In the agricultural sector, it should be highlighted that roughly 65% of the population is predominantly rural and depends on agriculture for subsistence. One of the issues inherent in making agriculture truly productive and profitable is the fact that we need to implement much more modern methods of farming combined with more suitable technical and scientific training. In the same way that the cost of investing in infrastructure is extremely high, we must also find methods appropriate for this context. To do this, we must ipso facto involve the scientific research and university component to meet the needs of the sector.

It is also important to go as far as technical training to not only develop new techniques and methods, but also the skilled labor necessary to implement them. Thus, technical and vocational education has been detached from the general primary and secondary education to put an emphasis on training, in order to produce skilled workers capable of being the drivers between researchers, engineers and the workforce, in particular through the National Institute of Vocational Training, l’Institut National de Préparation Professionnelle, which remains a model for institutes of this kind in Africa.

 

In this already heavily populated city, can Kinshasa’s rapid population growth (11 million inhabitants in Kinshasa and 70 million in the country) be considered as an asset or a burden when it comes to reconstruction and urban planning?

This element may be considered an asset. The key is to improve the urban planning in residential areas in order for this asset to produce better results. In the 1960s, Kinshasa had 400,000 inhabitants and the city had been built to accommodate about 600,000 inhabitants. Because of the way the city was built at that time, the city became quickly overcrowded. Strategic development plans had been implemented up until the 1970s to better organize this megalopolis.

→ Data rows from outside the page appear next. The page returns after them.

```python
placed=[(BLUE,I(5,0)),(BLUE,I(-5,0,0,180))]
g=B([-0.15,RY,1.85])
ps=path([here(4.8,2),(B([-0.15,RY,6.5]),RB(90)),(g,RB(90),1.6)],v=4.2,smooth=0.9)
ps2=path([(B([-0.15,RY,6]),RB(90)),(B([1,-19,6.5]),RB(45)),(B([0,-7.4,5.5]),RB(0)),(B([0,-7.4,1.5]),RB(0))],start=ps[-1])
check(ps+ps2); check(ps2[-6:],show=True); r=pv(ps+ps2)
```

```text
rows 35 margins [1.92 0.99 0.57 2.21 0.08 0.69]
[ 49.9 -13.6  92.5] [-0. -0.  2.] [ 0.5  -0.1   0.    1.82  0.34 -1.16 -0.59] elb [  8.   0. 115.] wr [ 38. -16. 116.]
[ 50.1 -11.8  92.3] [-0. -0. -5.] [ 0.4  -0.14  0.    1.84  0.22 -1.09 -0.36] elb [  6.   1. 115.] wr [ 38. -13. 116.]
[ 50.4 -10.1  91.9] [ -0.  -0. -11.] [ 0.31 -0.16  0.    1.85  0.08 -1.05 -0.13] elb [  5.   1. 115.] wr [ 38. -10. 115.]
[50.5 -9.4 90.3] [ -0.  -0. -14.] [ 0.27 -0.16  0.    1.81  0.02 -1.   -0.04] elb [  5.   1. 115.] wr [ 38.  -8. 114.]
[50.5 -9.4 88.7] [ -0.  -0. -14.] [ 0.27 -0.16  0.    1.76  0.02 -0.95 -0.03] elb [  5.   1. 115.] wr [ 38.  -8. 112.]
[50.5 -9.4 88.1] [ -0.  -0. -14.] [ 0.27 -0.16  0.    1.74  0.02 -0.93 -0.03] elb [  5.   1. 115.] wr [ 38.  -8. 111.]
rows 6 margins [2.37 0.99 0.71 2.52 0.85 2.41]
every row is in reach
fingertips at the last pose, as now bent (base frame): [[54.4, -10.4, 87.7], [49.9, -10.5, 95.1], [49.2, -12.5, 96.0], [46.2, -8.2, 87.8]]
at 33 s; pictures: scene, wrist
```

However, shortly thereafter, the population growth created huge problems, as is the case throughout Africa, due to the lack of resources necessary to ensure the proper implementation of key infrastructure; namely public transport, basic utilities (water and electricity), wastewater treatment and essential infrastructure (schools and hospitals), which should have been built according to international standards, close to the population. This remains a major challenge for Kinshasa in its search to become a hub of innovation and economic growth.

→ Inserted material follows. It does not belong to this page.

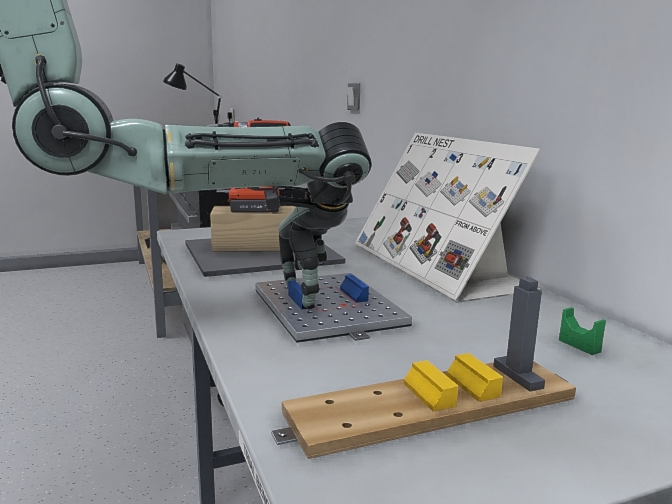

However, four years ago another strategic plan allowed the development of the blueprint of the urban area of the city of Kinshasa, with the support of the French Development Agency, l’Agence Française au Développement, and other key consultants, to be able to design and plan the development of the city of Kinshasa over the next 15 years. This plan primarily foresees major critical infrastructure without too much detail on secondary roads, tertiary roads or water distribution networks; but rather large volumes of water and electricity production, to thereby ensure a minimum level of performance. This plan requires an investment of about $5 billion to implement it, but at the current time I believe, unless mistaken, that the city of Kinshasa is not capable of investing more than $100 million a year in infrastructure, taking into account all revenue sources.

Therefore it would be necessary to reconfigure this strategy taking into account the current means of the city, and through the diversification of the economy and creation of wealth allow for Kinshasa to eventually respond to its needs. Unfortunately, we are still witnessing today unplanned urbanization, thus creating many problems, such as erosions due to sandy clay soil; difficulties in the management of waste that should otherwise be taken care of; issues with the distribution of drinking water and electricity; the inefficient positioning of neighborhoods that hinders a proper census of the population; and access to essential services such as schools and hospitals. The concern exists, policies have been put in place and plans developed; now we need more will and commitment to find solutions to the challenges before us, taking into account our current reality.